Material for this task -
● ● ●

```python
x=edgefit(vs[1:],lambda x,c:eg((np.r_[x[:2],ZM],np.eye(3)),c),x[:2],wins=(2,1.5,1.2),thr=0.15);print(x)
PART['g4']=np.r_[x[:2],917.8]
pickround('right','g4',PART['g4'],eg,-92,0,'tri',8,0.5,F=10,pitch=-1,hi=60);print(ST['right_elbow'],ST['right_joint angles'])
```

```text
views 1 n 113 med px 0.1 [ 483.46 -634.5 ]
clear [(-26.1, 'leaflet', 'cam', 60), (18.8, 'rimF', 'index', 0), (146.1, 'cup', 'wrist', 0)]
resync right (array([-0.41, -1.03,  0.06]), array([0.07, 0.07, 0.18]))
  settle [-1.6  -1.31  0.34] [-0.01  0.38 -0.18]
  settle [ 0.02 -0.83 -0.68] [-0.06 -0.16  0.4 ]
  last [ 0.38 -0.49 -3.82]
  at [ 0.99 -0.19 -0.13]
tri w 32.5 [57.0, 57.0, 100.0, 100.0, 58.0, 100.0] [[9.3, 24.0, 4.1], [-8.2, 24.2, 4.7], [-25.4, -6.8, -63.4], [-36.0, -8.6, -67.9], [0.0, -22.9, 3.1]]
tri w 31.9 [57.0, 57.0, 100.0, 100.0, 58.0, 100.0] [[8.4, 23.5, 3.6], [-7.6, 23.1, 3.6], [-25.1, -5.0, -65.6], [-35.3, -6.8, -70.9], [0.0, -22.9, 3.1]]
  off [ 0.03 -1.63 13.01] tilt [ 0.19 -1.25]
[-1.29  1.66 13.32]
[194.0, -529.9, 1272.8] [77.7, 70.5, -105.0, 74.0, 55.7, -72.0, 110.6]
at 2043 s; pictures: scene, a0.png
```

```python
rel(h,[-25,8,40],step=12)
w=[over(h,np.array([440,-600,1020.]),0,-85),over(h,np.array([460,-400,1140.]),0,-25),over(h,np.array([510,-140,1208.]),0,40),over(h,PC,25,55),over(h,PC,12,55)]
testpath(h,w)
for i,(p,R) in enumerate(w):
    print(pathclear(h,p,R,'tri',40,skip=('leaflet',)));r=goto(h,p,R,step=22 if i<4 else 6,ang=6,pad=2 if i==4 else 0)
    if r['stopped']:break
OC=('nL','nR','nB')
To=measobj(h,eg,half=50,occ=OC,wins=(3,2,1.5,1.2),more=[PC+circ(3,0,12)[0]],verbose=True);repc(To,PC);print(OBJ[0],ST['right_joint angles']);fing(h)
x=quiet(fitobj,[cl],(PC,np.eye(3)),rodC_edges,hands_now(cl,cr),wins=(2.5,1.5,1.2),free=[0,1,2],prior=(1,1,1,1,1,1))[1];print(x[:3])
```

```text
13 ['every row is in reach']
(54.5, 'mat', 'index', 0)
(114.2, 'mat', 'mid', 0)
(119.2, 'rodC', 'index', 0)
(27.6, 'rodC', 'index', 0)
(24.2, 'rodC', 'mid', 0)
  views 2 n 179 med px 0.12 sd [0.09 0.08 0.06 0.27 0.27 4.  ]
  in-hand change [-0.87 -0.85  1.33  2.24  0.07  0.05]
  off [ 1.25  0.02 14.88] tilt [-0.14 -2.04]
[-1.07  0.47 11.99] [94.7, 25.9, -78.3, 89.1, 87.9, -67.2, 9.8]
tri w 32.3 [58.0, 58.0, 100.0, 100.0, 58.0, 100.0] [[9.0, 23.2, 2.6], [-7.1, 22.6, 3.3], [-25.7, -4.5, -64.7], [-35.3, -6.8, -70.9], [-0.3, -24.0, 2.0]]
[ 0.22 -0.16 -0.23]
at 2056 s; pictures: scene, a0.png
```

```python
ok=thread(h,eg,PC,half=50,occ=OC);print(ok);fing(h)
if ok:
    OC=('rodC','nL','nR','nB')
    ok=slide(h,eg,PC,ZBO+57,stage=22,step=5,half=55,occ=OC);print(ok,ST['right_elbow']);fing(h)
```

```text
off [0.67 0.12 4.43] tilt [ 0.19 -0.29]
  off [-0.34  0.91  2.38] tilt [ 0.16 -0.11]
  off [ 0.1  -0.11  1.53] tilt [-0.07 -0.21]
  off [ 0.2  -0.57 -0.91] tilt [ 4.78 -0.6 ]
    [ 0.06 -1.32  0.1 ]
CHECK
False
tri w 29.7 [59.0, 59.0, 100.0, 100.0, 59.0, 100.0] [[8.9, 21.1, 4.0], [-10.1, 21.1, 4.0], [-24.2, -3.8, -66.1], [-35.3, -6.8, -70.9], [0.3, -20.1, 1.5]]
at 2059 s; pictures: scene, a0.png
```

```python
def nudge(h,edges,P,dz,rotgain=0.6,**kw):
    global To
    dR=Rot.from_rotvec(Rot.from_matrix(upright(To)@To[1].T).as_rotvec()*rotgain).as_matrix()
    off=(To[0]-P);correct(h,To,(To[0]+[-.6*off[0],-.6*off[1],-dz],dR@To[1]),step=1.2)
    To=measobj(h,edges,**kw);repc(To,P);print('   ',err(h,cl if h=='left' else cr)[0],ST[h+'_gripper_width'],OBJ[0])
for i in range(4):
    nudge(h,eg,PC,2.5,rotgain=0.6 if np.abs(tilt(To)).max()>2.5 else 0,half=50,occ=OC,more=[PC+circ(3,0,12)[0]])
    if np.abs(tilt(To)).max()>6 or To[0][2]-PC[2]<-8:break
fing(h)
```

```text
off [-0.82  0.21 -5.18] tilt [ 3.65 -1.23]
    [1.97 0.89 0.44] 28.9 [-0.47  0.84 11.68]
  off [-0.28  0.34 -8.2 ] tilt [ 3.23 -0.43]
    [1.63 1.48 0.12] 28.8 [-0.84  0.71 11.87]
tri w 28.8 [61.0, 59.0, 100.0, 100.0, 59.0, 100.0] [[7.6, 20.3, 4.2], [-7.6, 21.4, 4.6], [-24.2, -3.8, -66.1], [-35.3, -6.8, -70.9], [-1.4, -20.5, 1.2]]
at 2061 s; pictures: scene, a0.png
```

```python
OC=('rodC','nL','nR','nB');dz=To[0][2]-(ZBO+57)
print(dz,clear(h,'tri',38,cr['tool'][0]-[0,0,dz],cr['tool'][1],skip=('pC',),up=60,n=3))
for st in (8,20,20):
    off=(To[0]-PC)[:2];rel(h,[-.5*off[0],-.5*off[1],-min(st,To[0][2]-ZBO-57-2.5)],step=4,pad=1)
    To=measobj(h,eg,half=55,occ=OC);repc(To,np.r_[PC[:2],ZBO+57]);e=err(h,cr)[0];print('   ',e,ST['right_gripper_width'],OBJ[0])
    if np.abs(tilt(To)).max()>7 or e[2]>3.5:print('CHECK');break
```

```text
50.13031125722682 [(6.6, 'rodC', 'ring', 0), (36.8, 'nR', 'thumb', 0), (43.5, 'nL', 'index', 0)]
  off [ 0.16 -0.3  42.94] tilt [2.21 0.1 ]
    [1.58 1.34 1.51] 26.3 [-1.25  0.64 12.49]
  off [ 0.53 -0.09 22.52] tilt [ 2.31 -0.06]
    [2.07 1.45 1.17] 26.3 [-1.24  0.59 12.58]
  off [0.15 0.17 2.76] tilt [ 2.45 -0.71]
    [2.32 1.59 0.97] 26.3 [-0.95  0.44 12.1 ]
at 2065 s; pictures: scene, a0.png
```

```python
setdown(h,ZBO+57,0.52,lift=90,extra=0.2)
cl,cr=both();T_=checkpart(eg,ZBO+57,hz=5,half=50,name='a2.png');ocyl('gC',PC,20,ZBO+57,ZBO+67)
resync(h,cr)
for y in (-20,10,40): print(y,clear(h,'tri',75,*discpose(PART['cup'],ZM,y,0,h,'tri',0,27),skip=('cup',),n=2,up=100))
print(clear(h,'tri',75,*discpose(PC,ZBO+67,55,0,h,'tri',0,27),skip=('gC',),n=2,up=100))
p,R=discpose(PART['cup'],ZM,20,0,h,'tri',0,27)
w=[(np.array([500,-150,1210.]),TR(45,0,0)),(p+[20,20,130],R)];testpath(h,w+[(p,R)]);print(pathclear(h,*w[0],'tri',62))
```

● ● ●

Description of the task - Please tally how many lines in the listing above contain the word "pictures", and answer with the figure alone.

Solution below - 5